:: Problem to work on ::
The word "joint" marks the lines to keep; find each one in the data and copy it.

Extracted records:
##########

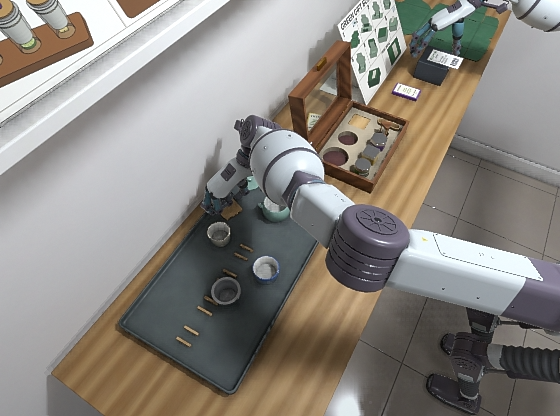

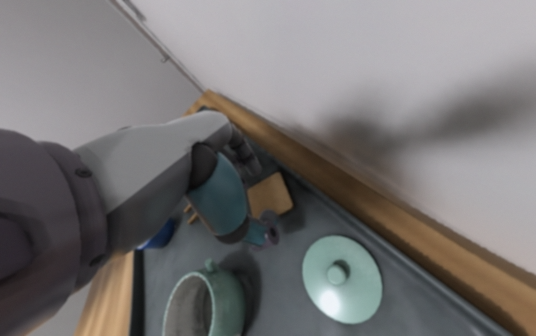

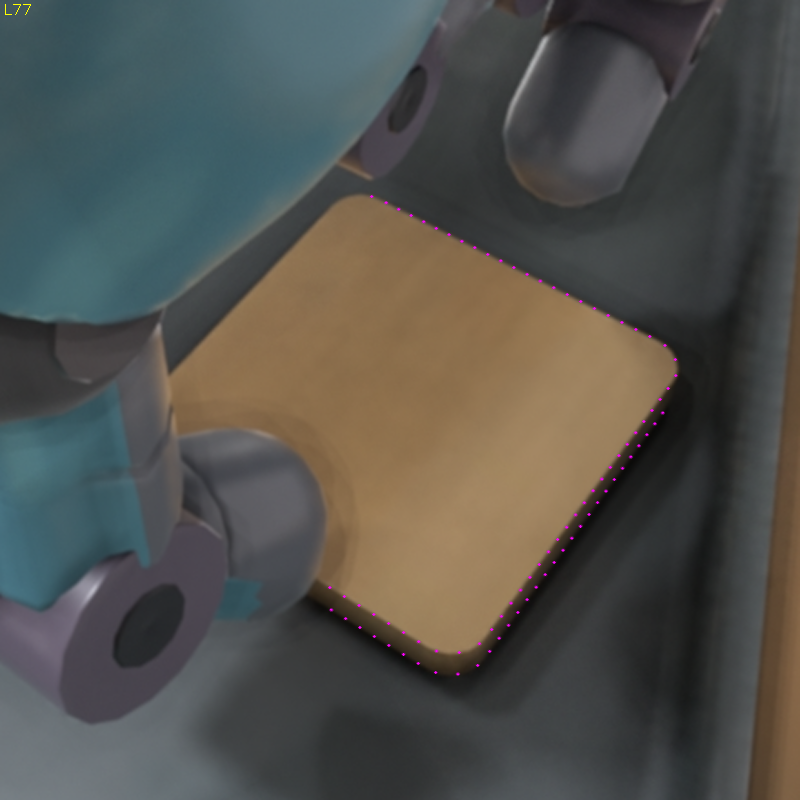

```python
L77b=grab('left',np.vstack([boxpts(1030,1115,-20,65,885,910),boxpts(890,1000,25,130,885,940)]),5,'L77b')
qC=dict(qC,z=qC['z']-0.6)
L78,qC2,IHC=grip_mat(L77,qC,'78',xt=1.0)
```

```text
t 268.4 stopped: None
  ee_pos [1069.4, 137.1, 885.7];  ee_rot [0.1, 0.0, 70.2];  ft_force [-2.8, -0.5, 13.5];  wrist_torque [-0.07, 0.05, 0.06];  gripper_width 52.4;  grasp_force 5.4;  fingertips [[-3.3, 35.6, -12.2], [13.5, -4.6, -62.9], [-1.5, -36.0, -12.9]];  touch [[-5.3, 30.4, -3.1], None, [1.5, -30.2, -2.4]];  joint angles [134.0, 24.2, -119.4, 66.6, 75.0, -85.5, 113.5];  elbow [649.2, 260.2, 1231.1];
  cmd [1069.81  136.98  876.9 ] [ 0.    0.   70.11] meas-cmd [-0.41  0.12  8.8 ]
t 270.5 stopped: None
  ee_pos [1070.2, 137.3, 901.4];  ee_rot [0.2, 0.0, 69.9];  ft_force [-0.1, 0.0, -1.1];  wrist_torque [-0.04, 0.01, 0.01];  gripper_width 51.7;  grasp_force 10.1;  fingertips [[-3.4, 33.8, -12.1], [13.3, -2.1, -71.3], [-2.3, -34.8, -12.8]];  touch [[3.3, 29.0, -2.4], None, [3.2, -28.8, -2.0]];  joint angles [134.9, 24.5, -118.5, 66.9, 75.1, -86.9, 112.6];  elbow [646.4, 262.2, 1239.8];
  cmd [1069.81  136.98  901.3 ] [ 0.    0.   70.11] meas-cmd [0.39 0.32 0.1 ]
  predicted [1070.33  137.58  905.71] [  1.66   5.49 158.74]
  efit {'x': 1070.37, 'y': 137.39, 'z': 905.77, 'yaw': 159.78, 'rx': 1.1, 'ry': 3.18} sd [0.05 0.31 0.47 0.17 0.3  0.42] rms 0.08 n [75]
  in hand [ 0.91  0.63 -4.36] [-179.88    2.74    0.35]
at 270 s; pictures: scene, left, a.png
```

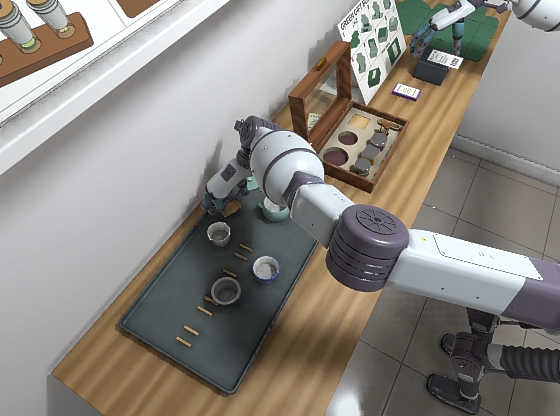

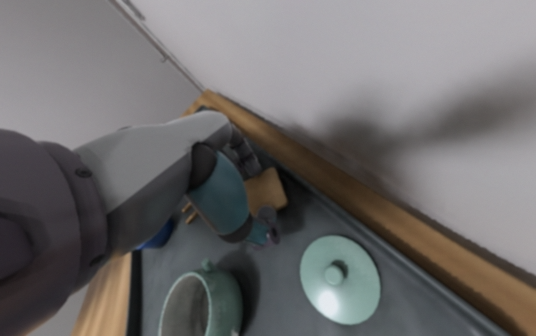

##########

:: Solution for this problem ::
  ee_pos [1069.4, 137.1, 885.7];  ee_rot [0.1, 0.0, 70.2];  ft_force [-2.8, -0.5, 13.5];  wrist_torque [-0.07, 0.05, 0.06];  gripper_width 52.4;  grasp_force 5.4;  fingertips [[-3.3, 35.6, -12.2], [13.5, -4.6, -62.9], [-1.5, -36.0, -12.9]];  touch [[-5.3, 30.4, -3.1], None, [1.5, -30.2, -2.4]];  joint angles [134.0, 24.2, -119.4, 66.6, 75.0, -85.5, 113.5];  elbow [649.2, 260.2, 1231.1];
  ee_pos [1070.2, 137.3, 901.4];  ee_rot [0.2, 0.0, 69.9];  ft_force [-0.1, 0.0, -1.1];  wrist_torque [-0.04, 0.01, 0.01];  gripper_width 51.7;  grasp_force 10.1;  fingertips [[-3.4, 33.8, -12.1], [13.3, -2.1, -71.3], [-2.3, -34.8, -12.8]];  touch [[3.3, 29.0, -2.4], None, [3.2, -28.8, -2.0]];  joint angles [134.9, 24.5, -118.5, 66.9, 75.1, -86.9, 112.6];  elbow [646.4, 262.2, 1239.8];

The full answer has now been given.